A weird thought occurred to me, making me feel hot with guilt and shame: I’d cheated on Beau, betrayed him in some way. Really, this was just more of my crazy thinking because my infatuation with Beau had always been extremely one-sided. I may have been ridiculous, but I was not deluded.
Regardless, the guilt, shame, and anger I was feeling meant I’d never wanted to stab and/or maim someone as much as I wanted to stab and/or maim Duane Winston in that moment. Therefore I was not surprised when I said the words I was thinking.
“You are such a bastard.”
His eyes lifted then, glittering sapphires that held just a whisper of bitter amusement buried under another hot look.
“Now she speaks,” he said flatly.
“What? What are you talking about?”
“Now you speak,” he accused, sounding so different to my ears.
Instead of the friendly and adorable Beau, I heard Duane. Sarcastic, sullen, snappish Duane.
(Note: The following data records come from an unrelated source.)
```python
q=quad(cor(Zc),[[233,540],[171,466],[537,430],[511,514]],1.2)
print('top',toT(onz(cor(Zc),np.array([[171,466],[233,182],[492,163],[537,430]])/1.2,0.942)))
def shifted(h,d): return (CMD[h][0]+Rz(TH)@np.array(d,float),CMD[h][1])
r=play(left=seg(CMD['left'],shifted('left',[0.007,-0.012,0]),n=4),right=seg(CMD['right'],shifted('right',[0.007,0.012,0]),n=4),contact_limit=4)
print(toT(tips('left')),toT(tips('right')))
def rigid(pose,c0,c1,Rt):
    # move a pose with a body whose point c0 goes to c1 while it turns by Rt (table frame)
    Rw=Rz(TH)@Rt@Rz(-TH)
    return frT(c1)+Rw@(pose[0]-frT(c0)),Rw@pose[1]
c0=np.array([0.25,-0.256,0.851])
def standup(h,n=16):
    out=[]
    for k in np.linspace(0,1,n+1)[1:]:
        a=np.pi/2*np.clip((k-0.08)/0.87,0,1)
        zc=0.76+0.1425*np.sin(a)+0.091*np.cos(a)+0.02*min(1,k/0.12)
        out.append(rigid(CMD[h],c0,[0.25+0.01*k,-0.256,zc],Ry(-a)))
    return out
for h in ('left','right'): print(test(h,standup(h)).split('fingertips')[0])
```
“This whole time, since I walked over to you and Claire, you haven’t said a single word. Not when I took you away from your friend, not when I pulled you through the cafeteria, not when I brought you here, not when I had my hand in your panties and your tits in my mouth. But now, miraculously you find your voice.”
God, how I loathed him.
“You are such a bastard!” I repeated, louder and a little more violently this time as I pointedly tried to ignore the confusing, swirling, humming desire that still twisted in my belly. I used the lingering passion to fuel my anger.
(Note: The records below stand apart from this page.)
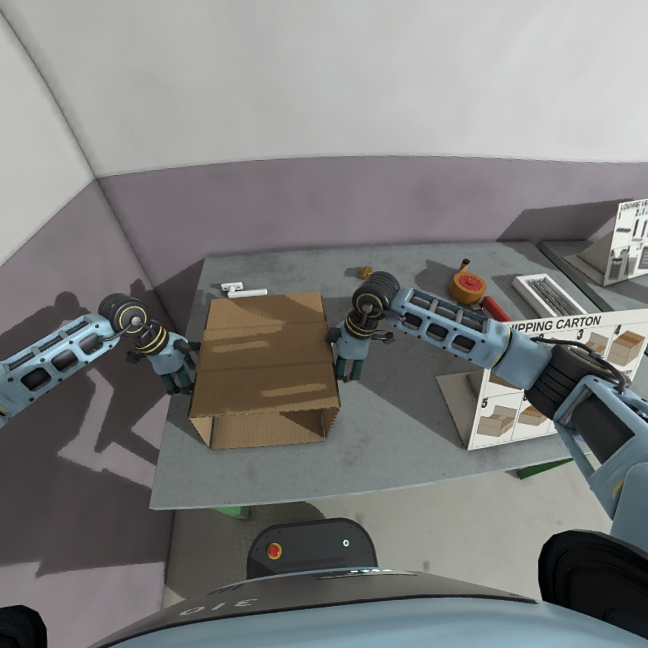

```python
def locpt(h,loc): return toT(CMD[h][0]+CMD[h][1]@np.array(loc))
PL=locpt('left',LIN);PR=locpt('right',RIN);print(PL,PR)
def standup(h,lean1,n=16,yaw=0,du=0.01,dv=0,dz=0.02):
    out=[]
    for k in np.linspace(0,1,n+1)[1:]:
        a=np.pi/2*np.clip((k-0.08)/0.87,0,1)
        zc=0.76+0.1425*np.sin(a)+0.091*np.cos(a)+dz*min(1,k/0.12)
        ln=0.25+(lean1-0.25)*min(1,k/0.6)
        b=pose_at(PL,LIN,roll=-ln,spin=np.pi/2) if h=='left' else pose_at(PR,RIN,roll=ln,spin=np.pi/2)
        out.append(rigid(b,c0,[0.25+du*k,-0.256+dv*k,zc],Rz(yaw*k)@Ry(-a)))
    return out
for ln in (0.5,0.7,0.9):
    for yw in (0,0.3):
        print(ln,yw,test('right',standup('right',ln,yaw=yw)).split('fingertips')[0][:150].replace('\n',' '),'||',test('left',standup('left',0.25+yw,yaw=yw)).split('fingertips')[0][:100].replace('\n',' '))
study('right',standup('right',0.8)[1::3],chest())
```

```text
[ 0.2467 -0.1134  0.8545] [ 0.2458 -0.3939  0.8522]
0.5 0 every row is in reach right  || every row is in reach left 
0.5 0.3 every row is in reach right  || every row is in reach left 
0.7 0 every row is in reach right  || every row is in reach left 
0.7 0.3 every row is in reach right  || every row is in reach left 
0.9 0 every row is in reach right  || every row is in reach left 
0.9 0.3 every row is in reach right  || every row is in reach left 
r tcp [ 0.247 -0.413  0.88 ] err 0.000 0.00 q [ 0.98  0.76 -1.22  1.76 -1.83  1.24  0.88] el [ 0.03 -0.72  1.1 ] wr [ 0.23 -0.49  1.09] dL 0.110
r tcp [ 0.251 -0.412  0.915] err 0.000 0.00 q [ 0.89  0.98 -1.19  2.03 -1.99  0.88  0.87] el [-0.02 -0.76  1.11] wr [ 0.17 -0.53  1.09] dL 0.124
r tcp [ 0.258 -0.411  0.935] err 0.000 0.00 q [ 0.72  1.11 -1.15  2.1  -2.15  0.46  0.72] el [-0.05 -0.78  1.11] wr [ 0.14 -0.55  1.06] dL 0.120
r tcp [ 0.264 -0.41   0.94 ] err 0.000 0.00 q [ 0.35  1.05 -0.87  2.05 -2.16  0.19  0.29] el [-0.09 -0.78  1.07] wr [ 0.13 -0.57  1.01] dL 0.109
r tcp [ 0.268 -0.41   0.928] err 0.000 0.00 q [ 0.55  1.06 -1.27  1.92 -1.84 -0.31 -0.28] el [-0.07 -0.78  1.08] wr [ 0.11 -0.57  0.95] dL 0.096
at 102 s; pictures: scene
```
“Nice to see you again, Jess. I admit, you’ve filled out very nicely,” his eyes blazed a path from my strappy sandals to my breasts, “but you’re just as bratty as ever.”
I charged forward and pushed against his chest. “You lying asshat! I thought you were Beau.”
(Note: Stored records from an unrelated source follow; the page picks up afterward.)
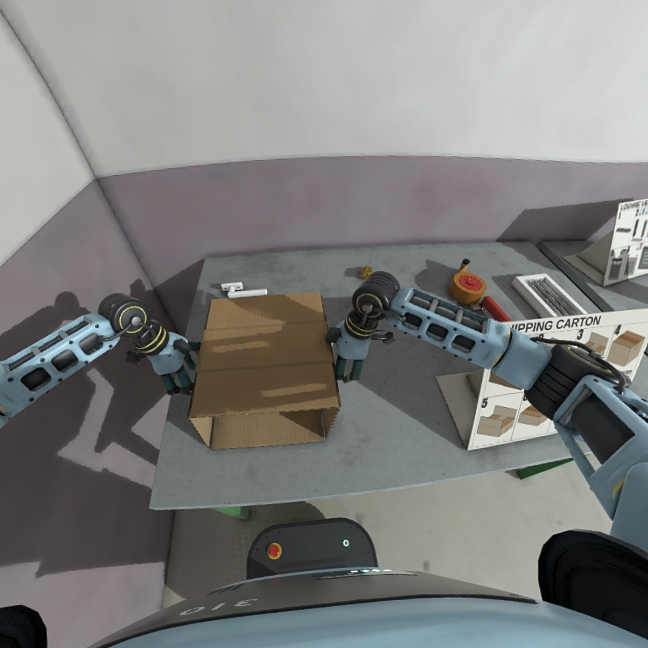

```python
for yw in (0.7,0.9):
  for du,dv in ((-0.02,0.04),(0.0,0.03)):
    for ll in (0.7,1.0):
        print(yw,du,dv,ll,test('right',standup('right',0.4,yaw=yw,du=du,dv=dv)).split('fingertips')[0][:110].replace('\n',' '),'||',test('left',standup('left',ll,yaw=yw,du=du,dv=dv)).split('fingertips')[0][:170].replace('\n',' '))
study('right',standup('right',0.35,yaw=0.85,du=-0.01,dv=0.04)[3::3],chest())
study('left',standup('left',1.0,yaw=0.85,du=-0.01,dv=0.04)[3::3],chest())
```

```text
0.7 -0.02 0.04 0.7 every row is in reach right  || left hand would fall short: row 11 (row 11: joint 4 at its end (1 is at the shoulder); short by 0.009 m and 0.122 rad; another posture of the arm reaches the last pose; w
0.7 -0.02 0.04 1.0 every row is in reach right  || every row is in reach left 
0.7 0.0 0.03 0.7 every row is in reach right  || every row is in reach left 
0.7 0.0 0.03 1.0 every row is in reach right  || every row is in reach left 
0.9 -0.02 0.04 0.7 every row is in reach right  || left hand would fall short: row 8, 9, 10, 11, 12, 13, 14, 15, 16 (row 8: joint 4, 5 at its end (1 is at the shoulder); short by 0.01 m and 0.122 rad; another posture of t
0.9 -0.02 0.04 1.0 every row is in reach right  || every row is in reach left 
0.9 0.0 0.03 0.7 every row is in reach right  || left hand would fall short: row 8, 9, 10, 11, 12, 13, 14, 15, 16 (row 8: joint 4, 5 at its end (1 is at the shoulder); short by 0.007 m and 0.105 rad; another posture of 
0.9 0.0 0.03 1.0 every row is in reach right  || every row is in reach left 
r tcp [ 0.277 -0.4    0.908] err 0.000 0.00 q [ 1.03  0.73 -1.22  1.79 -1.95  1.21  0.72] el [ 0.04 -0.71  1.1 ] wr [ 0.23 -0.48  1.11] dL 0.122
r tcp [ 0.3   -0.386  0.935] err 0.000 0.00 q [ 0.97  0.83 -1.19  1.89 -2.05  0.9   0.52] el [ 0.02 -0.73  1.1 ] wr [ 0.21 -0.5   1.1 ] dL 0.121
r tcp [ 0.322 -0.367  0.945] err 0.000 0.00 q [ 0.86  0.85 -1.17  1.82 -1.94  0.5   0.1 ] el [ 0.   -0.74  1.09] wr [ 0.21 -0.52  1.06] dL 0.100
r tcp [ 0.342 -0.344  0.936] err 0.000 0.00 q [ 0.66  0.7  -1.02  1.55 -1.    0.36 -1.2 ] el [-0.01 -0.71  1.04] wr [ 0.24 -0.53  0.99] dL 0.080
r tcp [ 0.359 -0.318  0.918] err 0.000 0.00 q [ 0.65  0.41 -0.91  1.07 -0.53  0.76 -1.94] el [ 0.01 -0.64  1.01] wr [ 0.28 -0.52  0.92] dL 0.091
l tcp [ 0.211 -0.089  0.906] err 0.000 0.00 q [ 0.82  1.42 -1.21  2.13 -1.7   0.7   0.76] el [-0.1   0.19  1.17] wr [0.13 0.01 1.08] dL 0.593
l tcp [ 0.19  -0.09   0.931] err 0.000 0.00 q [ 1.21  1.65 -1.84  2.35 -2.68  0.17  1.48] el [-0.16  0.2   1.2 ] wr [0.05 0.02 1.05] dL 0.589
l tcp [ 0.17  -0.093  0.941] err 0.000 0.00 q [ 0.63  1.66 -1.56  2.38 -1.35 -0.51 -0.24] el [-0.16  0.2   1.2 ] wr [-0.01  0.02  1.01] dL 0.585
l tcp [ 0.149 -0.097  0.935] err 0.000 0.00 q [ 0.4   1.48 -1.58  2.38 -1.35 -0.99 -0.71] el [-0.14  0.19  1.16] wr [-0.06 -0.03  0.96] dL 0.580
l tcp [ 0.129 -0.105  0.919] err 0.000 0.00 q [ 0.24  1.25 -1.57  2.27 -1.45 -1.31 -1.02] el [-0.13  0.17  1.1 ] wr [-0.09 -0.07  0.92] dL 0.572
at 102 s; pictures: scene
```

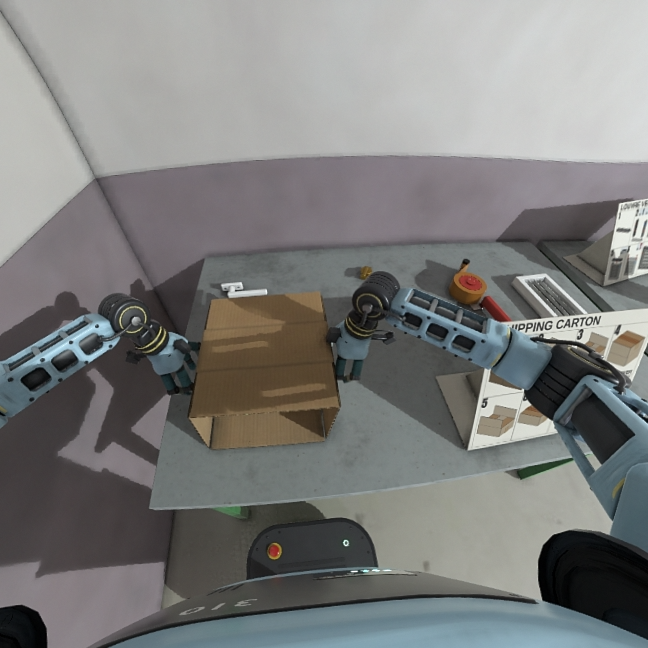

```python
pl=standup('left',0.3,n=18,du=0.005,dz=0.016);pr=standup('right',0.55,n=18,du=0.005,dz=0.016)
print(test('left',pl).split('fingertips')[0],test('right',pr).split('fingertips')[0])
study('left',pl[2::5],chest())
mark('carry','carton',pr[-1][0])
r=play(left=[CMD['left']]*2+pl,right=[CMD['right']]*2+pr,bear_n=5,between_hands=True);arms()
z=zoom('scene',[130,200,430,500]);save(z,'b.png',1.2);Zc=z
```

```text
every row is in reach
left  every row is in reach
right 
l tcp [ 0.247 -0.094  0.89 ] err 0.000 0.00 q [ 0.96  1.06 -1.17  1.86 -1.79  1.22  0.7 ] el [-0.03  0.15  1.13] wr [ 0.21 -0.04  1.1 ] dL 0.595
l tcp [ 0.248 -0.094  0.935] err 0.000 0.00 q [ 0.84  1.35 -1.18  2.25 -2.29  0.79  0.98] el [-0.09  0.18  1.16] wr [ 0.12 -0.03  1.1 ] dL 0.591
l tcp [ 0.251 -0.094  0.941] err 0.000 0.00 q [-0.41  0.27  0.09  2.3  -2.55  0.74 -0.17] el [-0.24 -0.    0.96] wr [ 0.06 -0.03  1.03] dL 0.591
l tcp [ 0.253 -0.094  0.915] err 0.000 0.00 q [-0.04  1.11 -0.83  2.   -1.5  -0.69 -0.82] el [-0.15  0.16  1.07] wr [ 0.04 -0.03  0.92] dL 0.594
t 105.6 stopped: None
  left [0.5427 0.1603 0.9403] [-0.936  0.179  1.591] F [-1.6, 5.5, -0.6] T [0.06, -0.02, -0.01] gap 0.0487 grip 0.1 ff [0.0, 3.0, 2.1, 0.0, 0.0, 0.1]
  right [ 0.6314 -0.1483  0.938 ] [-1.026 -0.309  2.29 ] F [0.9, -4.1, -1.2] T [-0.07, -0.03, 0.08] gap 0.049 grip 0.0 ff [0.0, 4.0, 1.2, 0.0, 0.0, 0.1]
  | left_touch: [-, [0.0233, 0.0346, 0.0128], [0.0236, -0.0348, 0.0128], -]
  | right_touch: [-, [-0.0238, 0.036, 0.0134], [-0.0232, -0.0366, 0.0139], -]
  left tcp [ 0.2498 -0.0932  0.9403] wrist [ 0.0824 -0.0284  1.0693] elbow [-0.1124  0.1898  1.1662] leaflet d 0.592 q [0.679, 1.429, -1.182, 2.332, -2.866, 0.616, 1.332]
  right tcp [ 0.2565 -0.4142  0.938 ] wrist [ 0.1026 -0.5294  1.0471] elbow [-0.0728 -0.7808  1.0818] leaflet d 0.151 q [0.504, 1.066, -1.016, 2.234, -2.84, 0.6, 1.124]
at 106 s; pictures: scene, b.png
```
Before I could claw his eyes out, Duane caught my wrists and walked me backward, against the wall, holding my arms hostage over my head; his body trapped m
e, keeping me in place. I tried to knee him in the groin, but he deftly sidestepped and pressed his legs against mine to keep them immobile.
“Ah, there now, Princess, we’ll have none of that.”
This unfortunate position meant that his impressive erection was digging into my abdomen and my breasts were flattened against his chest. Again, confusing, swirling, humming desire ignited, and I clenched my jaw to keep from rubbing my torso along his. Our eyes locked. His look was still hot but now tempered with something else, something that felt like contempt flavored with bitterness.
“I hope you wander into a hornet’s nest and die of an acetylcholine overdose,” I spat.
“You say the prettiest things.”
“Let me go!”
“Not until you calm down.” These words sounded exceedingly reasonable.
“Calm down? Calm down!?” I bellowed because I’d never been so angry in my entire life. I didn’t know how I was going to calm down. I might never calm down. I might spend the rest of my life as the five-foot-six, blonde, female version of the Incredible Hulk (so, She-Hulk, but not a lawyer). I wanted to smash everything, starting with Duane Winston.
“Yes. Calm down.”
“I AM NEVER GOING TO CALM DOWN,” I shouted in his face.
“THEN WE’LL STAND HERE FOREVER,” he shouted in my face.
I glared at him. He glared back. A storm of feelings whirled around and between us. I despised him, yet some nonsensical—obviously mentally ill—part of myself felt relief at the discovery of his duplicitousness.
Duane had never made me dreamy-eyed because he was definitely not heroic. Duane had made me tongue-tied, but only because he’d always made me mad. He wasn’t perfect, he was real. And he was an arrogant ass. Yeah, he was sinfully good-looking, but he was also argumentative and aggravating.
Nevertheless, and because crazy-brain was obviously still in charge, I desperately wanted him to kiss me again. Kiss me and touch me and pull my hair and bite the softest parts of my body. I wanted his hungry mouth and greedy fingers.